My 93 yo mom has decided she can’t walk again. She had a minor fall on Thanksgiving day. I helped her up. She said she wasn’t hurt and everything was normal for a couple of days.
Then I had a relative assist her with a shower while I ran to the store. When I got back in an hour, they had my mom in bed at 8:00 and feeding her soup.
She stayed in bed until the next evening and since then hasn’t been able to walk by herself.
She had missed a meal and got nauseous. Then for days she wouldn’t eat enough to settle her stomach and had bouts of vomiting. She’s eating well again now, but that weakened her even more.
After that long in bed I’m sure she was stiff and now that she hasn’t been moving around she really is weak.
A couple of random days, she’s gotten to the toilet by herself, just to wake up the next day totally disabled. Now she’s having me push her while seated on her rollater to the living room and back. Going to the toilet just twice a day.

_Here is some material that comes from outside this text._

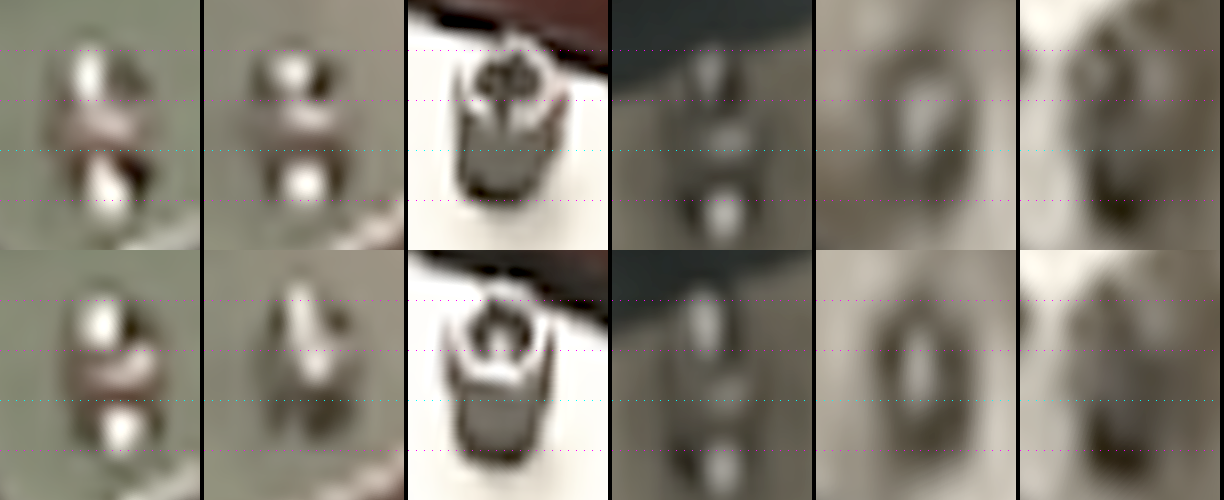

This time I’m trying to be patient with her completely instead of trying to convince her to get up and try to move around. When she’s attempting to standI stay near her but all it takes is my hand on her back and she’s doing all the work. I’m not even supporting her, just reassuring her but she thinks she can’t do it. Then she apologizes for being too heavy. She breaks my heart.

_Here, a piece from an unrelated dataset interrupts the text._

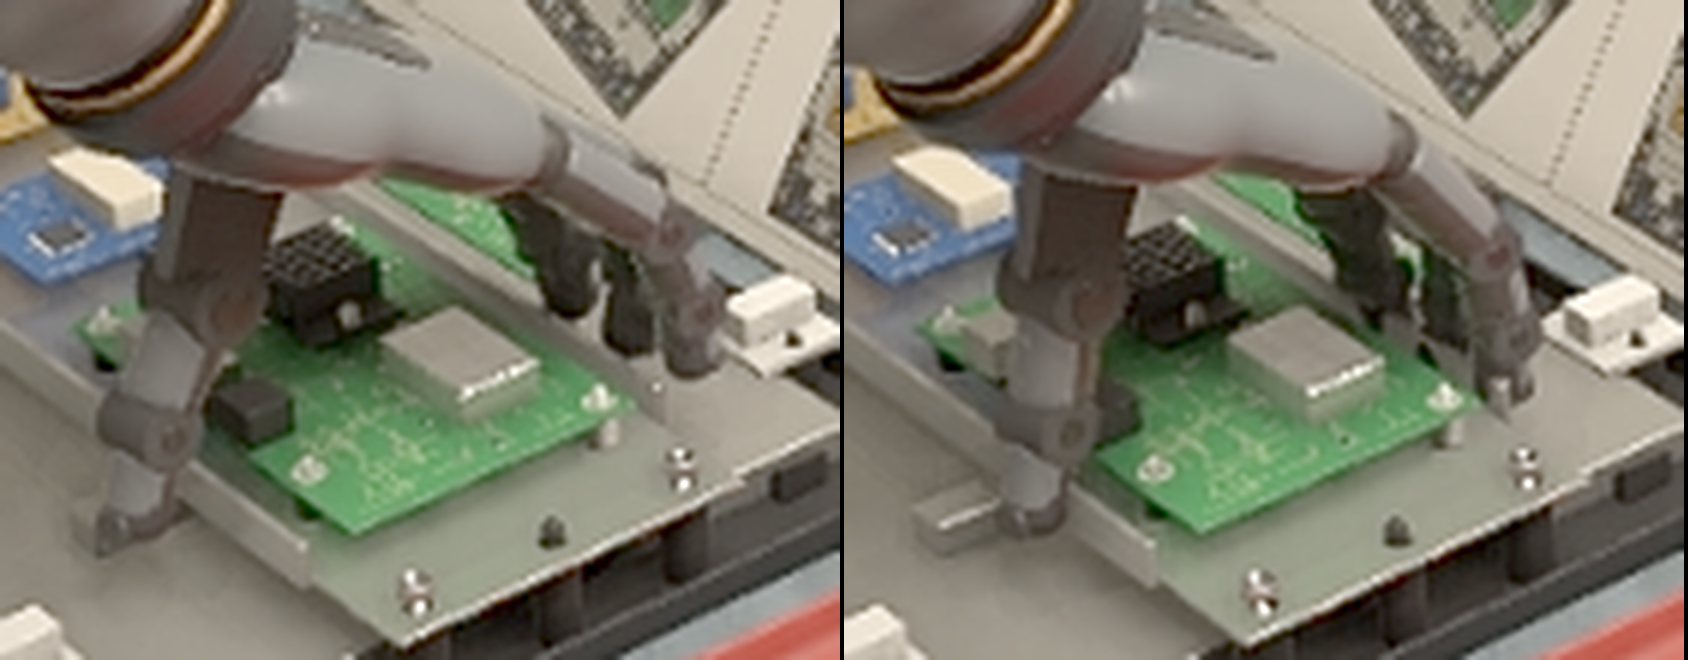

I know she needs to be getting up or at least exercising but she won’t do it and it makes it worse if I lose my temper. She won’t let me try to lift her because she’s afraid she’ll hurt me, and she’s afraid of falling,
She has doctor appt. next week and I fear what he and my sister may conclude. Hopefully we’ll get in-home therapy again. I did take a urine sample down to rule out a uti.
This is not the first time but I fear it could lead to her decline. I don’t know what to do if I can’t make her try.
charlotte
I left it at “We’ll let the therapists assess her and see how many visits she needs.”
She needs a refresher course on how to navigate when she can barely walk and I need to find out what I should expect from her at this stage. Also, what I can do to help her. I’ve been letting her go at her own pace but we take two steps forward then go three steps back.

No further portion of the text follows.